REPUBLIKA.CO.ID, NAYPYITAW -- Pengadilan terhadap pemimpin Myanmar terpilih yang digulingkan militer, Aung San Suu Kyi, dimulai pada Senin (14/6). Persidangan digelar ketika junta militer Myanmar menolak kritik Komisaris Tinggi PBB untuk Hak Asasi Manusia atas penggunaan kekuatan mematikan terhadap pengunjuk rasa.
Suu Kyi akan diadili dengan tuduhan melanggar peraturan virus corona saat berkampanye untuk pemilihan umum pada November lalu. Dia juga menghadapi tuduhan karena memiliki walkie-talkie tanpa izin. Pengacara Suu Kyi mengatakan sidang pertama diperkirakan akan berlangsung hingga akhir Juli.
Suu Kyi juga menghadapi tuduhan lain yang lebih serius termasuk niat untuk menghasut, melanggar undang-undang rahasia resmi, dan tuduhan menerima suap senilai 600 ribu dolar AS dan emas senilai 11,4 kg dari mantan menteri utama Yangon. Tim hukumnya telah membantah tuduhan yang dilayangkan kepada Suu Kyi. Ketua tim pengacara Suu Kyi, Khin Maung Zaw, menyebut tuduhan korupsi terhadap kliennya tidak masuk akal.
Wakil Direktur Asia Human Rights Watch, Phil Robertson, menyebut tuduhan yang dihadapi Suu Kyi adalah palsu dan bermotif politik. "Tuduhan harus dibatalkan dan dia harus dibebaskan segera dan tanpa syarat," ujarnya.
Myanmar berada dalam kekacauan sejak junta merebut kekuasaan pada 1 Februari dan menahan Suu Kyi serta politisi senior lainnya. Hal ini memicu protes harian serta pertempuran antara angkatan bersenjata dan pasukan gerilya etnis minoritas dan milisi.
Pendukung pro-demokrasi turun ke jalan-jalan di kota utama Yangon pada Senin.

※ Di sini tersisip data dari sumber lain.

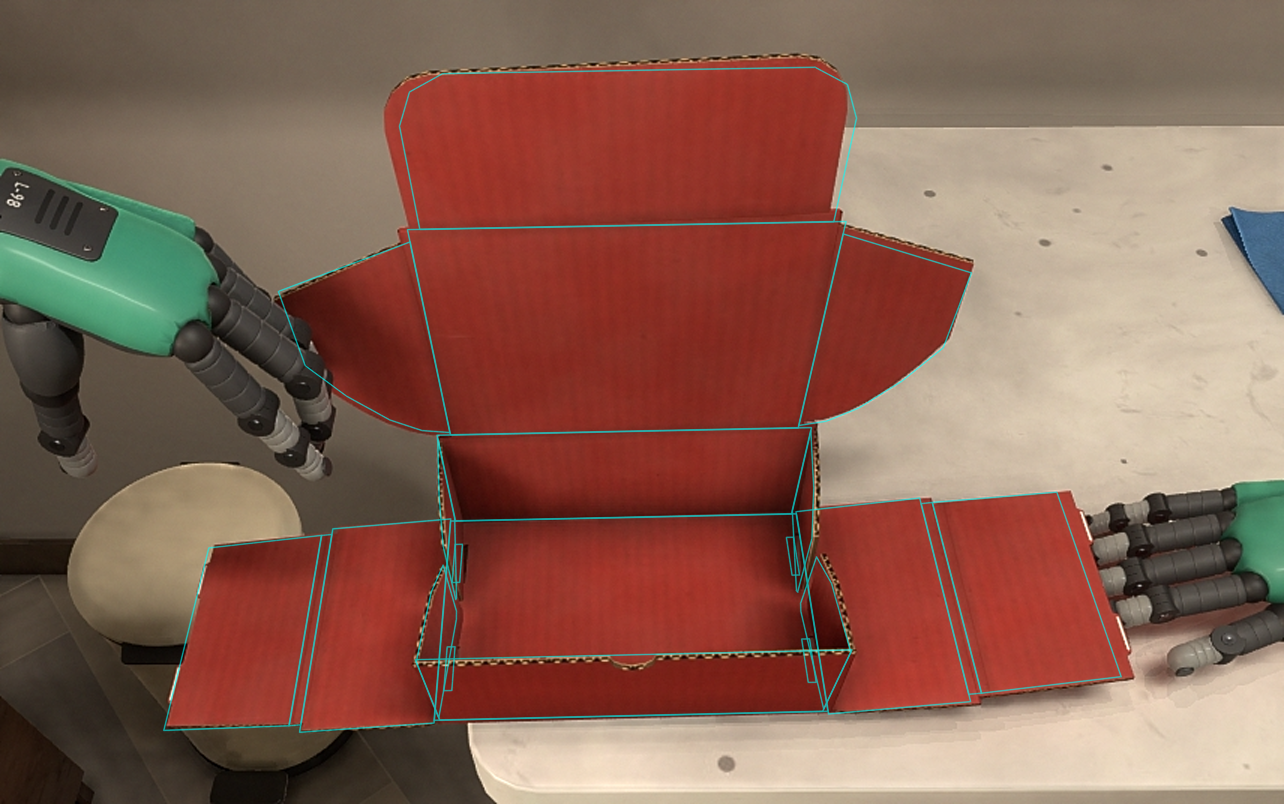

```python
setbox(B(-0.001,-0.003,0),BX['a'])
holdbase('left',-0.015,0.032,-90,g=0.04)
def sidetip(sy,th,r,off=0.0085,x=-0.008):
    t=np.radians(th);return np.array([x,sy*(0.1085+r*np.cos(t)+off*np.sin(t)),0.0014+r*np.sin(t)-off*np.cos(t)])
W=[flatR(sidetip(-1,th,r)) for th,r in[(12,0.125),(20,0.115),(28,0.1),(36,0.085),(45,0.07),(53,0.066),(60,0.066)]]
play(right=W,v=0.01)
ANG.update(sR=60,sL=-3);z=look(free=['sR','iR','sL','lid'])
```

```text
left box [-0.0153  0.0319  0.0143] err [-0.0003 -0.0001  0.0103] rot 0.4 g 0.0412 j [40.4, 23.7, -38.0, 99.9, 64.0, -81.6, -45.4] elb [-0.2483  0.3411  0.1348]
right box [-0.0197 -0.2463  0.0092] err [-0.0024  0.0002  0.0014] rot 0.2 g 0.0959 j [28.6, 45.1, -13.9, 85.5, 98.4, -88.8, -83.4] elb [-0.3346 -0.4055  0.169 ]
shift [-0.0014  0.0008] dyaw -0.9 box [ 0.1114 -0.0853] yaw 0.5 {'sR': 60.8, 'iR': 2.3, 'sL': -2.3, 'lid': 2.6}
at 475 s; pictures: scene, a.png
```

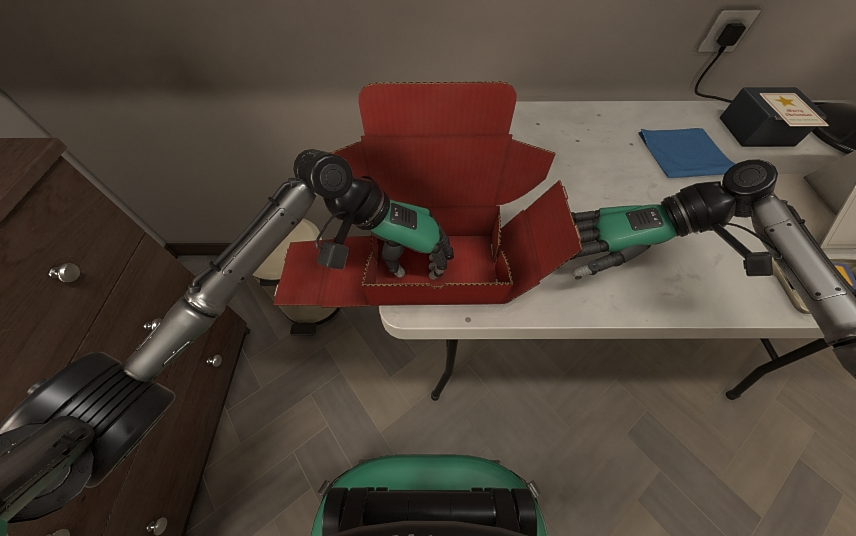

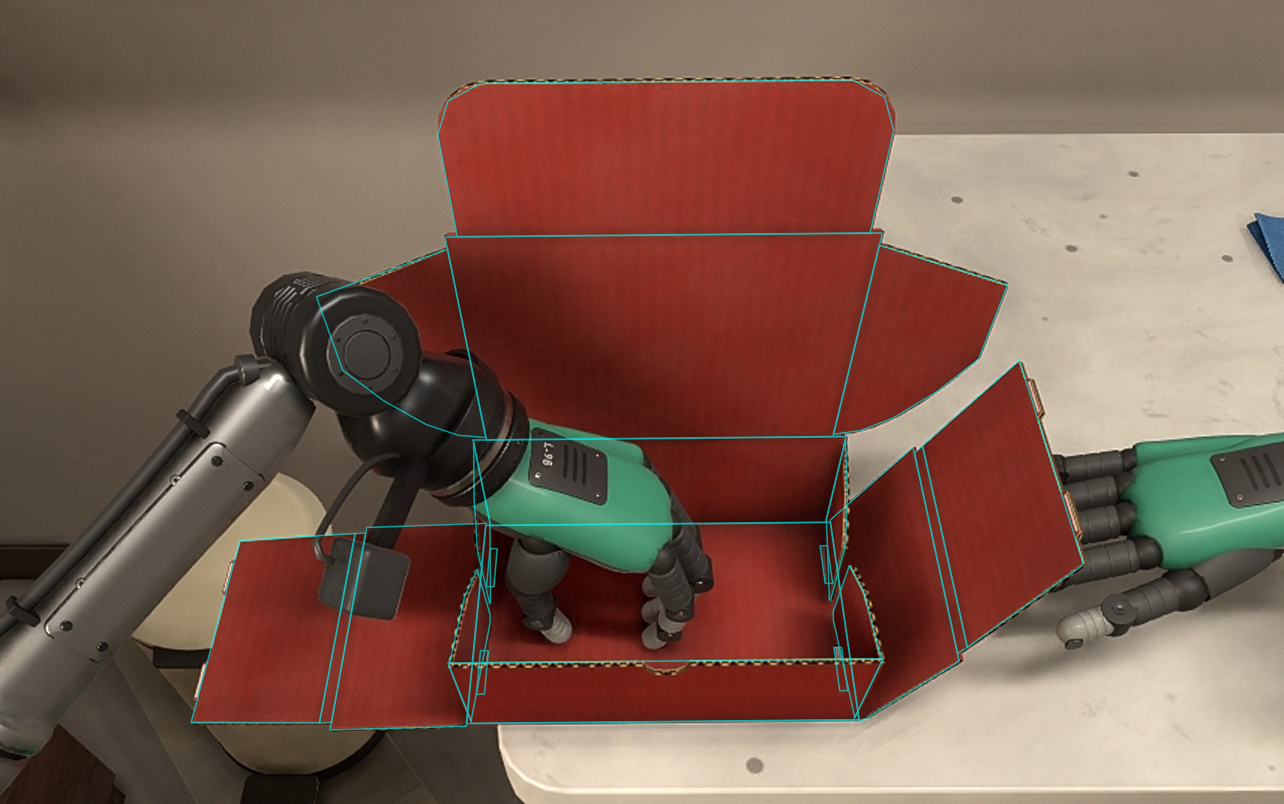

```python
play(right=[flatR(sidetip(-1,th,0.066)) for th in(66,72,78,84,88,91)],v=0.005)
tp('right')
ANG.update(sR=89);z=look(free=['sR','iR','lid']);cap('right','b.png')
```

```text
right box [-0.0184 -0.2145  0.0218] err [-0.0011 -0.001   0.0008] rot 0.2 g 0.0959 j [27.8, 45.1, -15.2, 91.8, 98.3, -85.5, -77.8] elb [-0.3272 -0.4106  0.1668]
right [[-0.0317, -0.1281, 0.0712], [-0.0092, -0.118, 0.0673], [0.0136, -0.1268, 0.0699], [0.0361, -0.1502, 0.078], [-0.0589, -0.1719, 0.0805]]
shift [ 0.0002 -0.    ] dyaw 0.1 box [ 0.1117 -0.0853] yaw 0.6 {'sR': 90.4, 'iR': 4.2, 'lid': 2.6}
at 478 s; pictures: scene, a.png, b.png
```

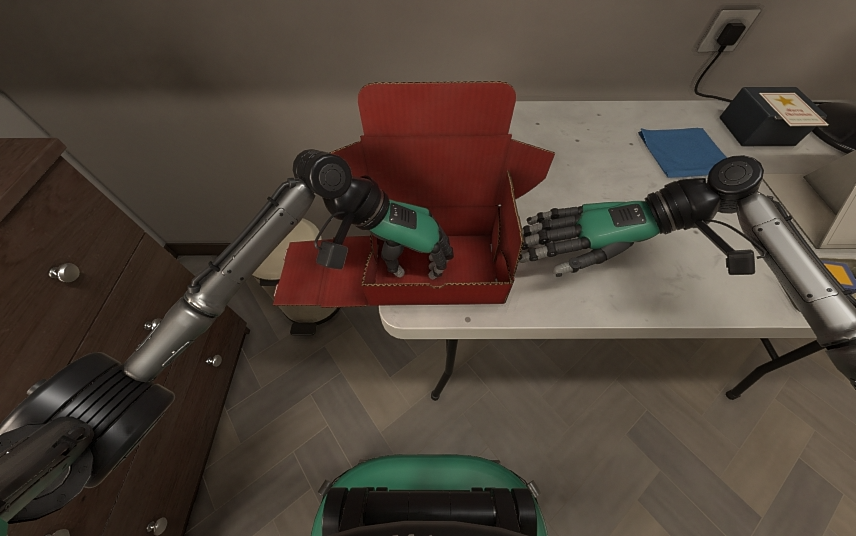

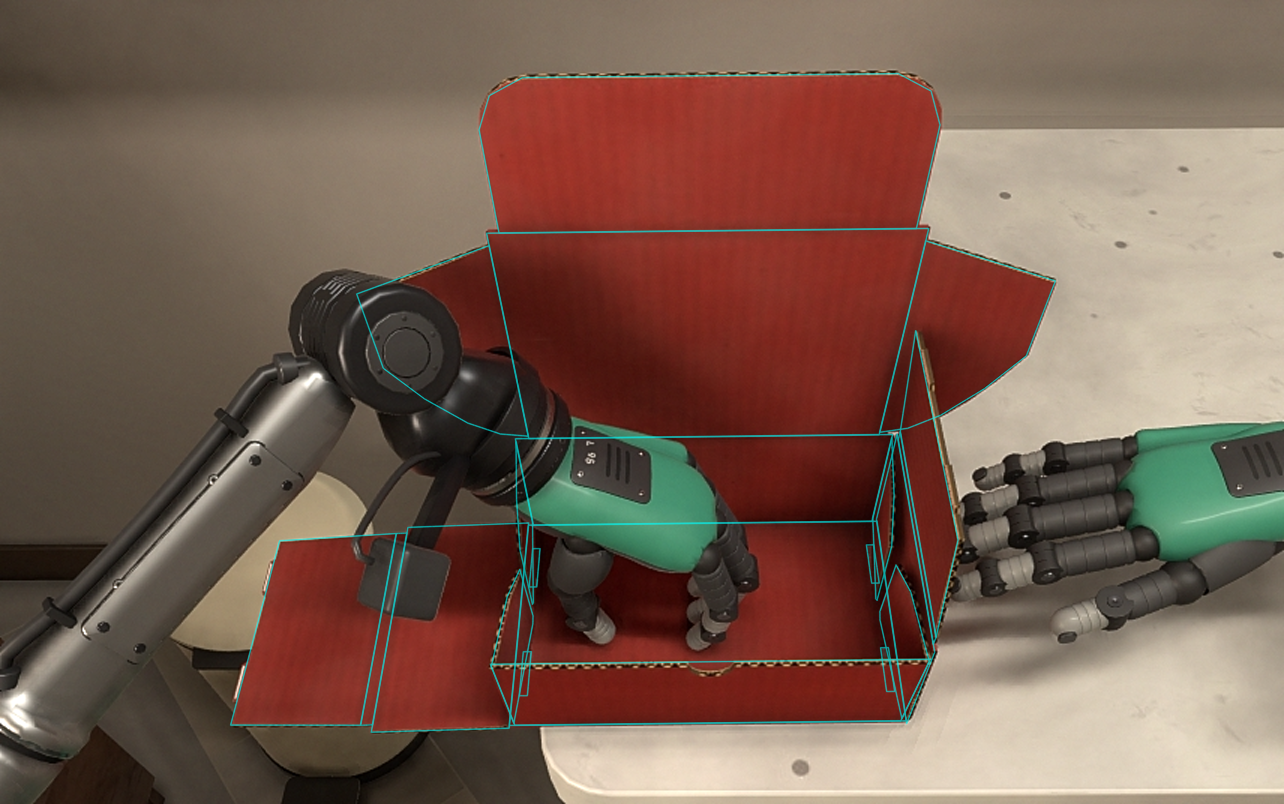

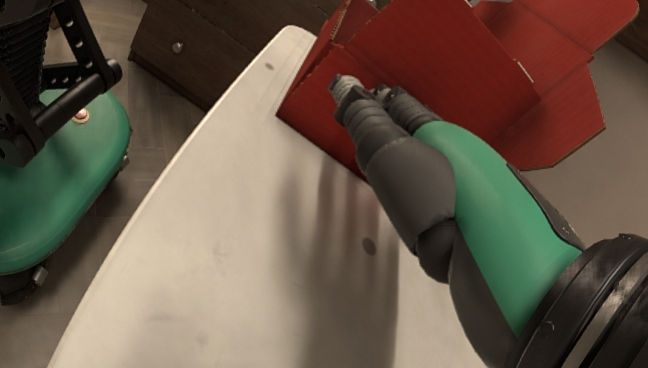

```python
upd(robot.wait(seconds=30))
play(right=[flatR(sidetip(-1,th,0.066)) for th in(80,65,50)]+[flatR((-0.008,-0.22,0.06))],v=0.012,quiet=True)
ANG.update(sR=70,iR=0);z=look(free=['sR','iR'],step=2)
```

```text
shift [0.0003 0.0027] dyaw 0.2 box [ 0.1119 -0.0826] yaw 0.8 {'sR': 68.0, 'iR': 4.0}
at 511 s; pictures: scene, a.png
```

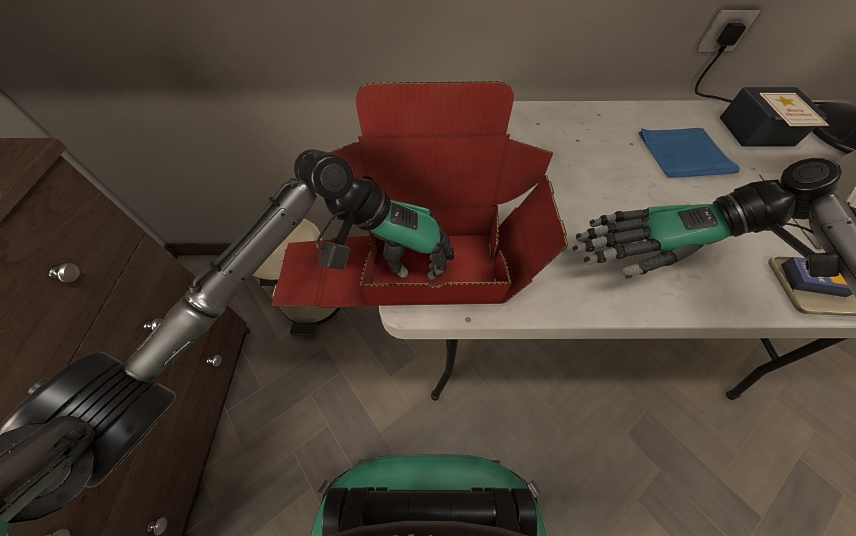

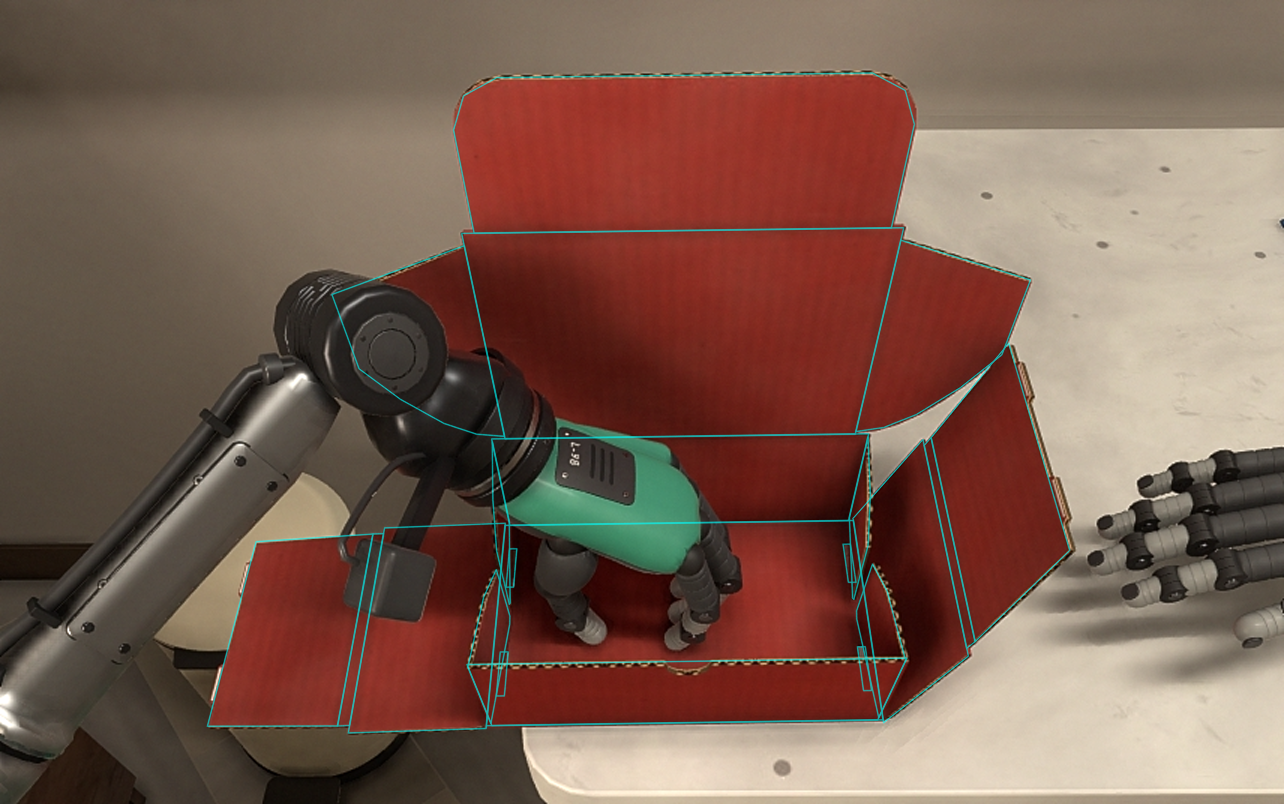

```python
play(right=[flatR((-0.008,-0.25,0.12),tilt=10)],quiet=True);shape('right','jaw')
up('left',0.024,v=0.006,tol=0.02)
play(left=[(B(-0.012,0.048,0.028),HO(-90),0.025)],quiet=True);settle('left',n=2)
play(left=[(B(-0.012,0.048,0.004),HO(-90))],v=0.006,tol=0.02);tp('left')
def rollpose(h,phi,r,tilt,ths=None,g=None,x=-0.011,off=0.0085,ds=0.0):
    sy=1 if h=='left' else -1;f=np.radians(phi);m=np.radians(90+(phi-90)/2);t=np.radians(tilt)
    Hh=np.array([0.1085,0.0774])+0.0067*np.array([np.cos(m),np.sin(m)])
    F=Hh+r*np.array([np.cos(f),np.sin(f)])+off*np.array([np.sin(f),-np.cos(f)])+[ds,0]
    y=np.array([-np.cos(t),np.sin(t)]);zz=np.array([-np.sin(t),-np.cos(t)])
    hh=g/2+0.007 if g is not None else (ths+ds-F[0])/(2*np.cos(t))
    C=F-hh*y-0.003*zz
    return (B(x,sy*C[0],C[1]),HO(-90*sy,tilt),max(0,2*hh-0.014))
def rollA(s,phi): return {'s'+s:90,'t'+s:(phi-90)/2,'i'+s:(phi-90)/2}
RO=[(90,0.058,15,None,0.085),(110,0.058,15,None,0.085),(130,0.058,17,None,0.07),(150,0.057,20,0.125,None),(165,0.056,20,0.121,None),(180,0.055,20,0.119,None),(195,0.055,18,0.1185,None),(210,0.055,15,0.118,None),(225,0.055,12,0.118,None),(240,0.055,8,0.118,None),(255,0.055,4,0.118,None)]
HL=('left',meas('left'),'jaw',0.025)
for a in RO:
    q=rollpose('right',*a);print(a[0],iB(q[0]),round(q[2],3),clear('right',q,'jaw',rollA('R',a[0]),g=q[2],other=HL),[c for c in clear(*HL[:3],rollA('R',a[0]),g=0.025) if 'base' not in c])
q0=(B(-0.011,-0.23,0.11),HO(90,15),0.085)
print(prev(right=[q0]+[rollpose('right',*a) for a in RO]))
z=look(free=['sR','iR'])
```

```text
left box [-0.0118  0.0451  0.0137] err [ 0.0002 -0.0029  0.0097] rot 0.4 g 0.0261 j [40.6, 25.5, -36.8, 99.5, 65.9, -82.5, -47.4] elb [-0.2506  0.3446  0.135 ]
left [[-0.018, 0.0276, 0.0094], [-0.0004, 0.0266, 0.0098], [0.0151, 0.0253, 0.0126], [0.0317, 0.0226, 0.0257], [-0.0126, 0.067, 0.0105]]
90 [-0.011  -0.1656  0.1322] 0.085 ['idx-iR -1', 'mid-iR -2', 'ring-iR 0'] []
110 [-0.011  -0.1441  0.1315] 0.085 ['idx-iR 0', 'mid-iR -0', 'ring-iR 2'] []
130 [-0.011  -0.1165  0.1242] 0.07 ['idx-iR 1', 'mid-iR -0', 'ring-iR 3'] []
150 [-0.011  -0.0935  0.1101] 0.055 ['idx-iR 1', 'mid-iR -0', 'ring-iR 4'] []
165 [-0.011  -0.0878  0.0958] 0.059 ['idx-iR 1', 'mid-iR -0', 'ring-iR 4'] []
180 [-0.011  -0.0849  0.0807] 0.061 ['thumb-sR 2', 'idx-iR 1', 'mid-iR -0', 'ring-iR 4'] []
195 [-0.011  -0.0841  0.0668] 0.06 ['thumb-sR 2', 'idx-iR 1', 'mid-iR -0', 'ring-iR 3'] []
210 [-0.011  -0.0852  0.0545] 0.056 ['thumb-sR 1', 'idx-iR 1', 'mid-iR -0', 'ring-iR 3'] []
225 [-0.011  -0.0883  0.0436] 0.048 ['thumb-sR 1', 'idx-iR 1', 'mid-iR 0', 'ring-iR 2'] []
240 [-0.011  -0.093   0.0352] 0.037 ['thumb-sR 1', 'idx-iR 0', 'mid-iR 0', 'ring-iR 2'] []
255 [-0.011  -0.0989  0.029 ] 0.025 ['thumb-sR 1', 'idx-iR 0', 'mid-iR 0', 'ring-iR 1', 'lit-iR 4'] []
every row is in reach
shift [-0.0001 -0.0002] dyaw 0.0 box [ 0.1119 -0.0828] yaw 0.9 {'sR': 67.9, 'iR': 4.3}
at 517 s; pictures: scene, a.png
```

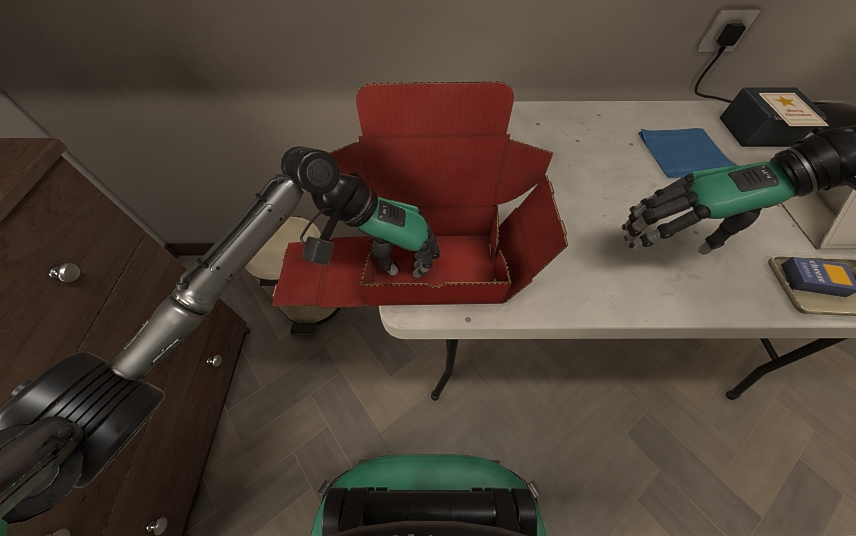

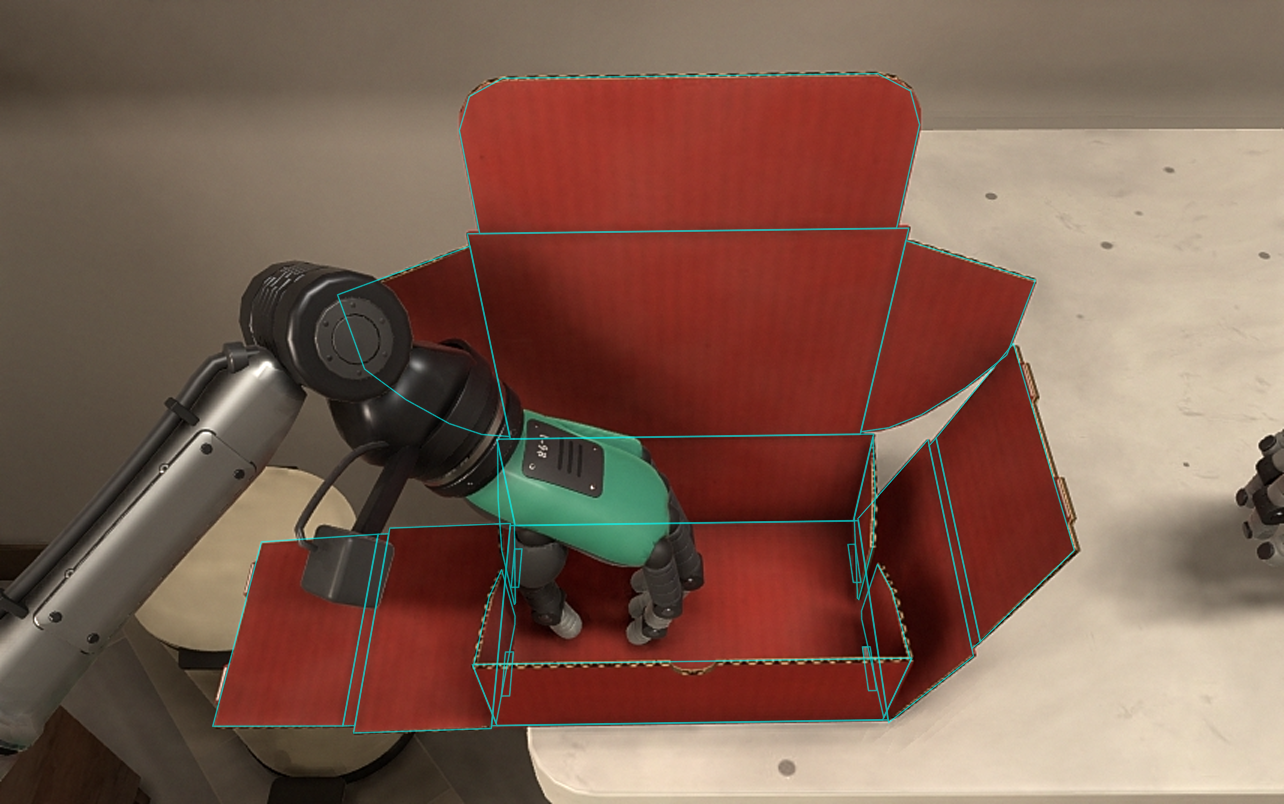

Mereka meneriakkan "perang revolusioner, kami berpartisipasi". Beberapa aktivis mengatakan mereka berencana untuk melakukan serangkaian pemogokan dan protes pada Senin bertepatan dengan hari ulang tahun Che Guevara, seorang revolusioner Amerika Latin yang menjadi ikon internasional setelah kematiannya.
Menurut Asosiasi Bantuan untuk Tahanan Politik, sedikitnya 862 orang telah meninggal dalam aksi protes sejak kudeta. Komisaris Tinggi PBB untuk Hak Asasi Manusia Michelle Bachelet pada Jumat (11/6) mengatakan kekerasan di Myanmar telah meningkat. Dia mengutuk penggunaan senjata berat oleh tentara terhadap warga sipil.
Bachelet mengatakan junta tidak menunjukkan kesediaan untuk menerapkan konsensus lima poin yang disepakati dengan ASEAN pada April, untuk menghentikan kekerasan dan memulai dialog. Dalam siaran pers, Kementerian Luar Negeri Myanmar yang dipimpin junta menolak pernyataan Bachelet serta mempertanyakan keakuratan dan ketidakberpihakan laporan tersebut.
"Laporan itu tidak menyebutkan atau mengutuk tindakan sabotase dan terorisme yang dilakukan oleh asosiasi dan kelompok teroris yang melanggar hukum serta penderitaan dan kematian pasukan keamanan," kata Kementeriam Luar Negeri Myanmar.